He’s right at the door when he hears Shouto through the shoji. “I’m not!” It’s a sharp retort, surprisingly loud in the calm, quiet night, and Enji stops, listening. Their relationship is better, but this is the first time since Hiyori was born—nearly ten years ago—Shouto has allowed his kids to spend the night with their grandparents, and he only allowed it because they’re all so close. 

“Hey,” Touya’s voice comes, surprisingly soothing, just audible through the shoji. Enji wishes he were surprised that it’s Touya, but he’s not. The brothers have been inseparable since Shouto agreed to accept Touya’s probation. 

“Look, I’m just going to go get them. I tried to be okay with this, and I’m just… I’m not,” Shouto says, his voice tight. 

Enji thought at some point, Touya would move out, but then Shouto ended up pregnant somehow, and Touya ended up helping to raise Hiyori, and, well, he never left. Shouto’s kids pretty much treat him like their father. It doesn’t help that Touya acts like it. 

There’s the sound of soft splashes, and Touya says, still soft, “Hey, look at me. We are just down the hall here. We’re in screaming distance. Nothing is going to happen.”

“I never thought you’d be calming me down about this,” Shouto says, and there’s something in his voice that Enji isn’t sure he’s heard before. 

More water splashes, and he hears Touya chuckle. “You know if either of them harmed a hair on any of our kids’ heads, I’d burn them till there aren’t even bones left.”

Enji frowns, not liking the possessive way that Touya is talking about the kids. It makes him uncomfortable that the kids treat him like a father, but Shouto’s made it clear that if Enji wants to stay in their lives, he doesn’t get a vote. 

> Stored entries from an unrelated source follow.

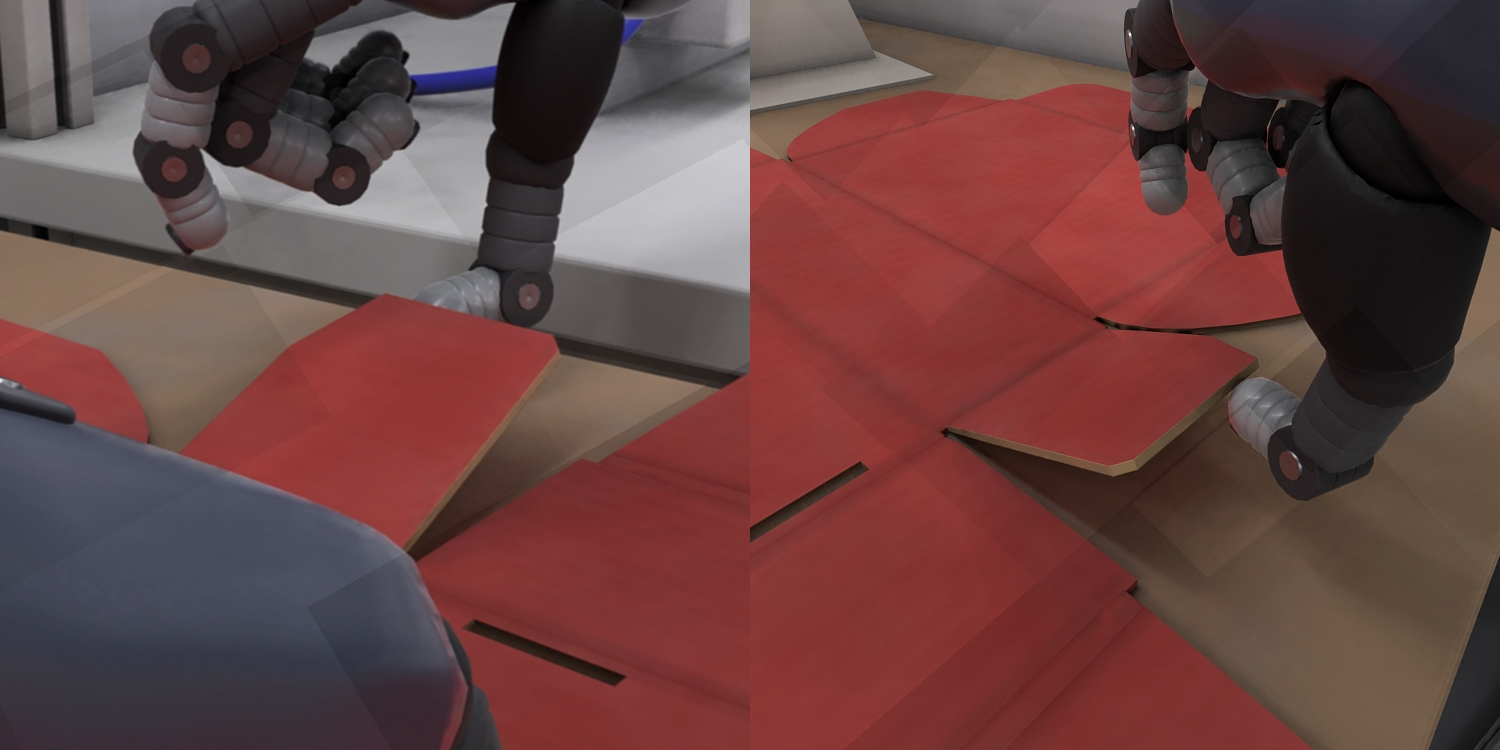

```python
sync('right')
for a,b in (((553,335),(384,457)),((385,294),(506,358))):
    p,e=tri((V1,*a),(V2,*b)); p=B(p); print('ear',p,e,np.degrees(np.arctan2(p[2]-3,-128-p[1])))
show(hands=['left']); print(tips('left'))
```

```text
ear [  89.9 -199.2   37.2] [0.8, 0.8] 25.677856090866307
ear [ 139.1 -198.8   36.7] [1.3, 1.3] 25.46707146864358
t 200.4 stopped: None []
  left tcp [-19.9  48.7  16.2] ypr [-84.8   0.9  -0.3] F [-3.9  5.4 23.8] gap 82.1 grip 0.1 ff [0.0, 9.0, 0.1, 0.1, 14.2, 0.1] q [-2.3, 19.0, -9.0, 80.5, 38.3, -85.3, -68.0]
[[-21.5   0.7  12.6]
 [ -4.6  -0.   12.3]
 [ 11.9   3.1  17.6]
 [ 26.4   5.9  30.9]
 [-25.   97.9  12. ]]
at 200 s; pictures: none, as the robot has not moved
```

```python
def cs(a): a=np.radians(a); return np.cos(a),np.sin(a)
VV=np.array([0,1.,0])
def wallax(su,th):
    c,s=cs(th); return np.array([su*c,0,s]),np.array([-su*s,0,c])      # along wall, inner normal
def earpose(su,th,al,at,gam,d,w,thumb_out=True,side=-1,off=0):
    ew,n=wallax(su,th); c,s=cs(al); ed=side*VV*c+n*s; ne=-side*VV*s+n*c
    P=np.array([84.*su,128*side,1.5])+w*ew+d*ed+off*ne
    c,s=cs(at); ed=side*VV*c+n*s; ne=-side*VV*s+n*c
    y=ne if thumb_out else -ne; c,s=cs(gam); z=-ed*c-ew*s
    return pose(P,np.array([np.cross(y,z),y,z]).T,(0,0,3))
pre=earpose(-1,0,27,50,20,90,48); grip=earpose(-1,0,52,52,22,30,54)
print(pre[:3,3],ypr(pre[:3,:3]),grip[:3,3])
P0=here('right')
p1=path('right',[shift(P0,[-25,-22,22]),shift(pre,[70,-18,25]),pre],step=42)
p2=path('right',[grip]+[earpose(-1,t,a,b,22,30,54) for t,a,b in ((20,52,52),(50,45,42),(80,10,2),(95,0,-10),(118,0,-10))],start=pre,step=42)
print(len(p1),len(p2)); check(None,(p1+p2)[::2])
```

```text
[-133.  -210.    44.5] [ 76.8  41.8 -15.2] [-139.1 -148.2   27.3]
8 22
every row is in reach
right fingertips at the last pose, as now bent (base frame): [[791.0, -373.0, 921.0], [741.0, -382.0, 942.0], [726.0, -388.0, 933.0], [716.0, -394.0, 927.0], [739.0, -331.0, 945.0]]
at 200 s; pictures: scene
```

A gasp makes its way through the door, followed by Touya’s soft laughter. “We haven’t had time together in weeks, and look at how good you still take me.” Enji can feel himself go cold. He can’t possibly mean— 

Before he can throw the door open and charge out, he hears Shouto laugh in reply. It’s happy and unreserved, though not loud enough to carry too far. “Admit it.” He’s interrupted by a throaty moan that can only be one thing. “You just wanted me to yourself for a night.”

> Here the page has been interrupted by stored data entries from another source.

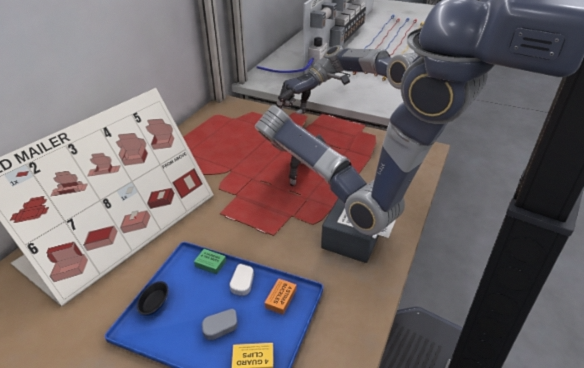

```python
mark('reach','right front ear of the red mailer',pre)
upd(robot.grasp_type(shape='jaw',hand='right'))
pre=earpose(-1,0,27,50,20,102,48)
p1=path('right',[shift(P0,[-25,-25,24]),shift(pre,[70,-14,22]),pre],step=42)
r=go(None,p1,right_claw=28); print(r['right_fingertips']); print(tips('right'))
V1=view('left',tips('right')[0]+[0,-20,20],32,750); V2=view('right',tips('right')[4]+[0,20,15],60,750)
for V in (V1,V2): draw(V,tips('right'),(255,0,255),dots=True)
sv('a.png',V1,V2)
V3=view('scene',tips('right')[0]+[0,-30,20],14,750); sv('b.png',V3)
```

“Fuck, you feel so good,” Touya says, and Enji has never heard his voice like that. Not rasping and deep, colored with desire. “So fucking gorgeous, even after four kids.” Shouto makes a little sound, but it’s quickly swallowed by the lapping and soft splashes of water and the slap of wet skin on wet skin. “You suck me in like you want me to knock you up again.” 

Shouto moans, and a father should never know what their child sounds like in this moment, in this time, but Enji’s feet are rooted to the spot, his brain trying to find any explanation that isn’t the obvious one. 

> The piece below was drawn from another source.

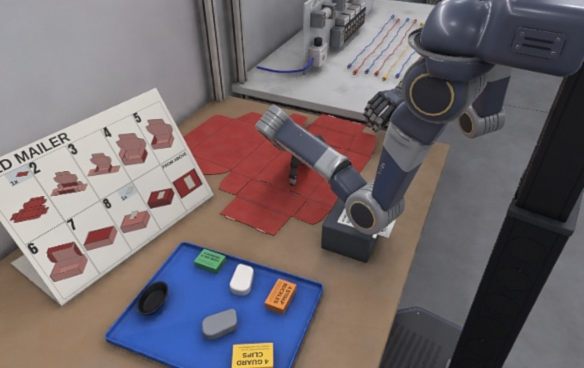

Anything other than the one that says that Touya and Shouto are lovers, that they are the parents of their children. That the reason Shouto doesn’t date isn’t because of his kids, but because he already has a partner. That Touya doesn’t leave because he isn’t going to leave his kids. 

He’s also—apparently—not going to leave Shouto.

“Want me to put another baby in you, peppermint?” Shouto keens. “I know you do. I saw how you were eyeing Fuyumi’s big belly. You miss it, don’t you? Want another one? I bet I can do it.”

There’s no verbal reply to that, and as if his body is moving on its own, he inches the door open. Not much, but enough.

Enough to see Shouto’s naked back, to see his sons kissing passionately, to be very, very certain that kissing is not all they’re doing. Shouto clings to Touya’s shoulders, his hair spilling down over a shoulder, clinging to his skin in the damp heat. Touya has a hand buried in it, something about the touch is oddly tender for how filthy his words had been, while the other braces against the stone floor. 

Shouto breaks the kiss, burying his face in Touya’s neck, muffling the sounds of need he’s making. With the door cracked, Enji can hear him, though.

“Yes, please… another… Another baby…”

“Gonna fill you up with twins this time. Want to see how big they make you, you pretty slut. How horny do you think you’d be? Hm?” His hips start moving faster, the splashes getting louder, the slap of skin getting clearer. “You’ll be begging for it every night, just like with—!”

Whatever he was going to say is lost in Shouto’s cry—which starts loud before he shoves his wrist into his mouth to muffle it. A few more thrusts, and Touya throws his head back as he comes.

Enji feels sick to his stomach. He closes the door as quietly as he can, hoping they’re lost in their own pleasure, puts his robe back on, and goes back to his room. 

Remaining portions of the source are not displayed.